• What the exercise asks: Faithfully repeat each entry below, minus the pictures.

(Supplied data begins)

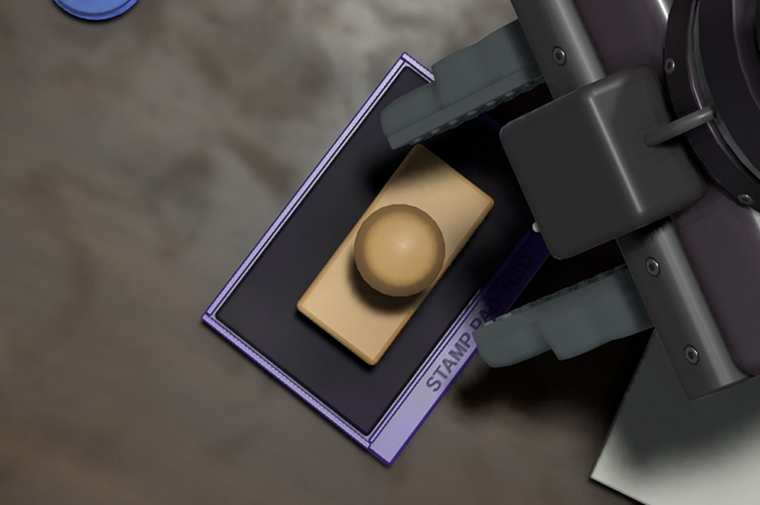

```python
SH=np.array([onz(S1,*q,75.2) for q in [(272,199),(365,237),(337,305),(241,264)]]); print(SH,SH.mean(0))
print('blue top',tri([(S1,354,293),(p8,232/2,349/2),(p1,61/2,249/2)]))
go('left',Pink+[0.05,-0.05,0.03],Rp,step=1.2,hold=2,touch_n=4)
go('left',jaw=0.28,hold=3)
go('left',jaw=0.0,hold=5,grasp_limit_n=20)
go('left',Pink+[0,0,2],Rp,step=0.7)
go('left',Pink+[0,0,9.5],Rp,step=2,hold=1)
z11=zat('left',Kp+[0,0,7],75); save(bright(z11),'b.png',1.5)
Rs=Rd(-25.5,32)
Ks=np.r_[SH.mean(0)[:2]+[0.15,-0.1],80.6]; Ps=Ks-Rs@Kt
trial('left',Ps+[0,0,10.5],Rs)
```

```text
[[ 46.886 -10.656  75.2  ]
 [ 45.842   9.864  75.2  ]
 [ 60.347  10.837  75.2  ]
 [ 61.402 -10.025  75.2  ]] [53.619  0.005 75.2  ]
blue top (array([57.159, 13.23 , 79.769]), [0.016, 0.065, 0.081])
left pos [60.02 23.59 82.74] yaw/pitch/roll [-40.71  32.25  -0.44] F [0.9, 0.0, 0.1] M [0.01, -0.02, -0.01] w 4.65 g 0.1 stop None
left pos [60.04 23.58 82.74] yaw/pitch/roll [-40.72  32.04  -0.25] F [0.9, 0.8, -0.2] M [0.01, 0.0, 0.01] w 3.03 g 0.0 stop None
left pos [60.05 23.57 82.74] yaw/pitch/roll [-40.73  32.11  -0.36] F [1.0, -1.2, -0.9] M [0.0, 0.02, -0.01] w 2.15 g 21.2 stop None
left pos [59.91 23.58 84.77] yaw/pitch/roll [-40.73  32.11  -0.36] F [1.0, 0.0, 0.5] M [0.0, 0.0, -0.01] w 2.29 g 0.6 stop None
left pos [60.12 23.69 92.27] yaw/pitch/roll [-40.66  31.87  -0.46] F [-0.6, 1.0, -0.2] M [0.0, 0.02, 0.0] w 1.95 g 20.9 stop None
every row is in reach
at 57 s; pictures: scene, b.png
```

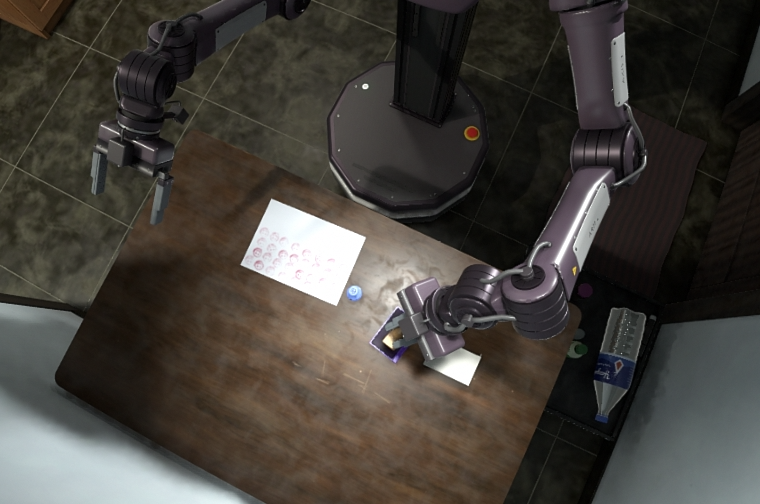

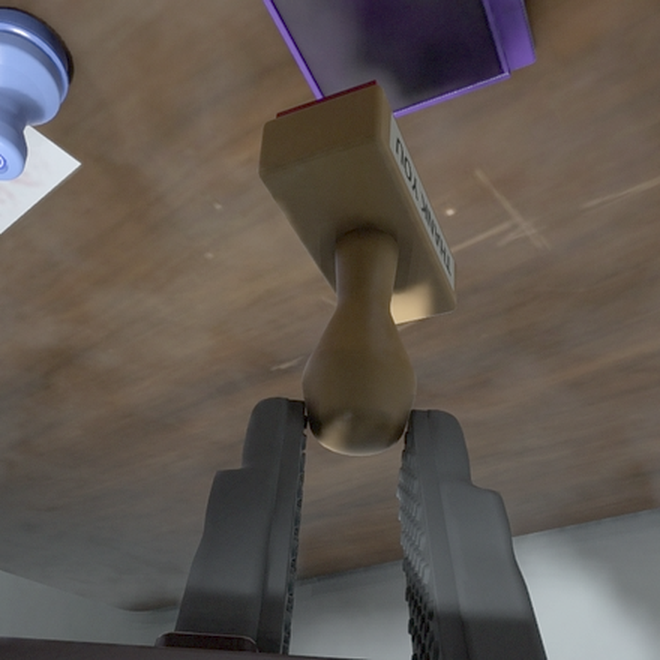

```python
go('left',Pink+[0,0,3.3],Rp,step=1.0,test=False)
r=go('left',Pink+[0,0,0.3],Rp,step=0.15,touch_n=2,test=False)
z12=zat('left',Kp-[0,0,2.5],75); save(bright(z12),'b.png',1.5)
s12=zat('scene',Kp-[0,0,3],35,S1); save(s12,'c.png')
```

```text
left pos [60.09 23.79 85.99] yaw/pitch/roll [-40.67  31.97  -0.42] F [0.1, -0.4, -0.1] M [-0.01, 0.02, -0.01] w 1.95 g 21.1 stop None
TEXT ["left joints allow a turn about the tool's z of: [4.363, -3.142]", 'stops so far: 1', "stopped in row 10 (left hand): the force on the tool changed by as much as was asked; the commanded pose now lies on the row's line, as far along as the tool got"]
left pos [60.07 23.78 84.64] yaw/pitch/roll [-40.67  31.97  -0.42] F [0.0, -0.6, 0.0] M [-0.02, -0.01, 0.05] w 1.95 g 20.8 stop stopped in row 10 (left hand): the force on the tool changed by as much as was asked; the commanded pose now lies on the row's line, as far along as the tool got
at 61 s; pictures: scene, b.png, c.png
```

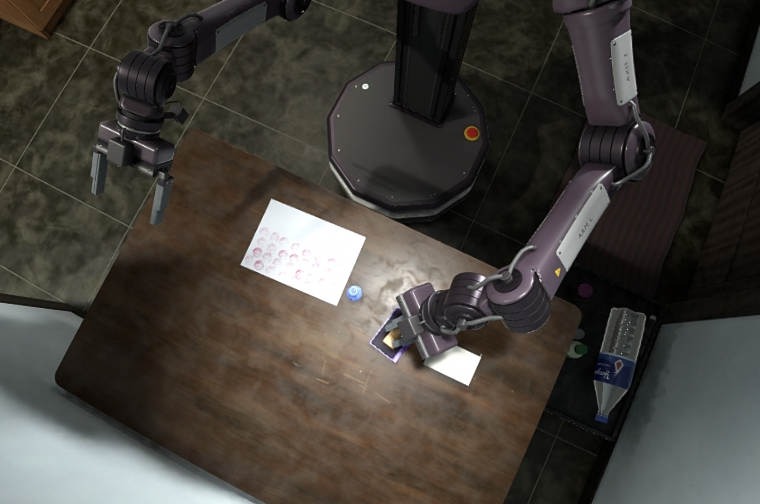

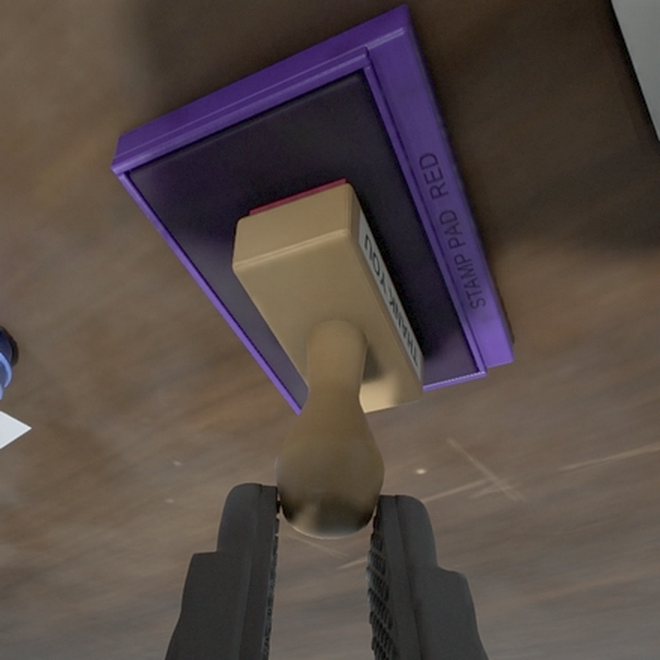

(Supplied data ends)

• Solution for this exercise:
```python
SH=np.array([onz(S1,*q,75.2) for q in [(272,199),(365,237),(337,305),(241,264)]]); print(SH,SH.mean(0))
print('blue top',tri([(S1,354,293),(p8,232/2,349/2),(p1,61/2,249/2)]))
go('left',Pink+[0.05,-0.05,0.03],Rp,step=1.2,hold=2,touch_n=4)
go('left',jaw=0.28,hold=3)
go('left',jaw=0.0,hold=5,grasp_limit_n=20)
go('left',Pink+[0,0,2],Rp,step=0.7)
go('left',Pink+[0,0,9.5],Rp,step=2,hold=1)
z11=zat('left',Kp+[0,0,7],75); save(bright(z11),'b.png',1.5)
Rs=Rd(-25.5,32)
Ks=np.r_[SH.mean(0)[:2]+[0.15,-0.1],80.6]; Ps=Ks-Rs@Kt
trial('left',Ps+[0,0,10.5],Rs)
```

```text
[[ 46.886 -10.656  75.2  ]
 [ 45.842   9.864  75.2  ]
 [ 60.347  10.837  75.2  ]
 [ 61.402 -10.025  75.2  ]] [53.619  0.005 75.2  ]
blue top (array([57.159, 13.23 , 79.769]), [0.016, 0.065, 0.081])
left pos [60.02 23.59 82.74] yaw/pitch/roll [-40.71  32.25  -0.44] F [0.9, 0.0, 0.1] M [0.01, -0.02, -0.01] w 4.65 g 0.1 stop None
left pos [60.04 23.58 82.74] yaw/pitch/roll [-40.72  32.04  -0.25] F [0.9, 0.8, -0.2] M [0.01, 0.0, 0.01] w 3.03 g 0.0 stop None
left pos [60.05 23.57 82.74] yaw/pitch/roll [-40.73  32.11  -0.36] F [1.0, -1.2, -0.9] M [0.0, 0.02, -0.01] w 2.15 g 21.2 stop None
left pos [59.91 23.58 84.77] yaw/pitch/roll [-40.73  32.11  -0.36] F [1.0, 0.0, 0.5] M [0.0, 0.0, -0.01] w 2.29 g 0.6 stop None
left pos [60.12 23.69 92.27] yaw/pitch/roll [-40.66  31.87  -0.46] F [-0.6, 1.0, -0.2] M [0.0, 0.02, 0.0] w 1.95 g 20.9 stop None
every row is in reach
at 57 s; pictures: scene, b.png
```



```python
go('left',Pink+[0,0,3.3],Rp,step=1.0,test=False)
r=go('left',Pink+[0,0,0.3],Rp,step=0.15,touch_n=2,test=False)
z12=zat('left',Kp-[0,0,2.5],75); save(bright(z12),'b.png',1.5)
s12=zat('scene',Kp-[0,0,3],35,S1); save(s12,'c.png')
```

```text
left pos [60.09 23.79 85.99] yaw/pitch/roll [-40.67  31.97  -0.42] F [0.1, -0.4, -0.1] M [-0.01, 0.02, -0.01] w 1.95 g 21.1 stop None
TEXT ["left joints allow a turn about the tool's z of: [4.363, -3.142]", 'stops so far: 1', "stopped in row 10 (left hand): the force on the tool changed by as much as was asked; the commanded pose now lies on the row's line, as far along as the tool got"]
left pos [60.07 23.78 84.64] yaw/pitch/roll [-40.67  31.97  -0.42] F [0.0, -0.6, 0.0] M [-0.02, -0.01, 0.05] w 1.95 g 20.8 stop stopped in row 10 (left hand): the force on the tool changed by as much as was asked; the commanded pose now lies on the row's line, as far along as the tool got
at 61 s; pictures: scene, b.png, c.png
```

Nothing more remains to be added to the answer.